July 2 (Bloomberg) -- U.S. carriers fell the most in three weeks after Delta Air Lines Inc. reported that excess capacity in some international markets forced fares down more than expected.
United Continental Holdings Inc. dropped 7.1 percent to $39.27 at the close in New York to lead the decline in the 11-member Bloomberg U.S. Airlines Index. Delta fell 5.1 percent to $38.24 and American Airlines Group Inc. slid 4.4 percent to $41.95.
Delta’s comments built on concerns raised last month when Germany’s Deutsche Lufthansa AG cut its earnings forecast for this year and next, in part because of excess capacity across the Atlantic. Too much capacity forces airlines to reduce ticket prices, reducing yield, or the average fare per mile.
“The commentary regarding international excess capacity is a bit of a concern,” Joseph Denardi, a Stifel Nicolaus & Co. analyst, said in an interview. “Delta also essentially reduced their profit-sharing guidance for the year, which indicates maybe a more cautious outlook on their part regarding profitability” in the third and fourth quarters.

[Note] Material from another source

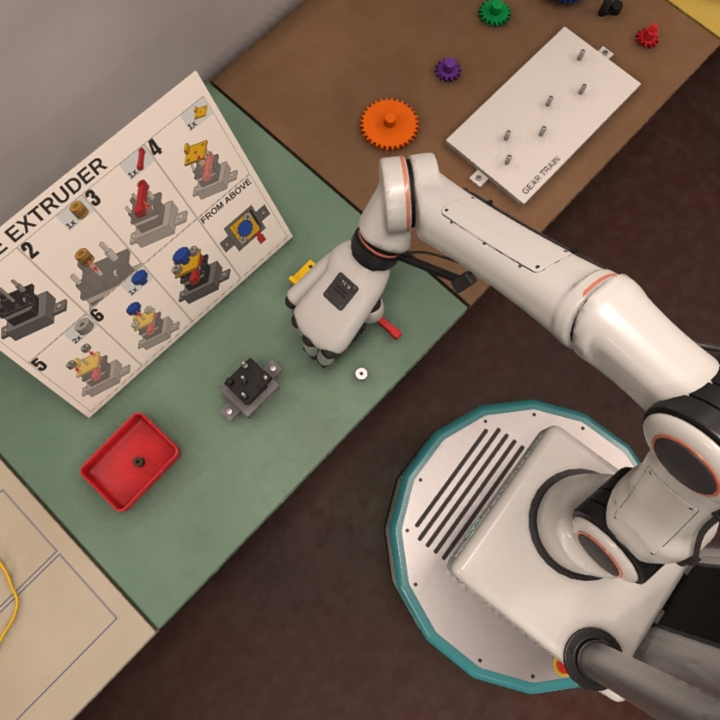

The World Cup soccer competition in Brazil also reduced business demand to Latin America in June, Delta said
The Bloomberg U.S. Airlines Index declined 3.6 percent, the largest one-day drop since June 12, after gaining 31 percent this year. Among airlines without routes across the Pacific or Atlantic, Southwest Airlines Co. slipped 0.9 percent to $27.47 and JetBlue Airways Group Corp. declined 2.1 percent to $10.75.
Lower Than Expected
Delta’s unit revenue, or revenue from each seat flown a mile, rose 4.5 percent in June from a year ago on continued strong domestic travel that “offset lower-than-expected international yields driven by industry-wide capacity increases,” the airline said in a statement today.
“That’s a moderation from the 6 percent we saw in May,” Savanthi Syth, a Raymond James Financial Inc. analyst “Shares have been strong and I think people are taking profits on fear that unit revenue growth is moderating. It was weaker than what we were looking for and even what Delta might have been expecting in June.”
Second-quarter unit revenue rose 6 percent, which Atlanta-based Delta said was in line with its earlier guidance.
Information released by Delta indicated a second-quarter operating margin of 14 percent to 16 percent, Jamie Baker, a JPMorgan & Chase analyst, said in a note to investors. Baker reduced his second-quarter profit estimate to $1.01 a share from $1.04, with a 14.9 percent operating margin.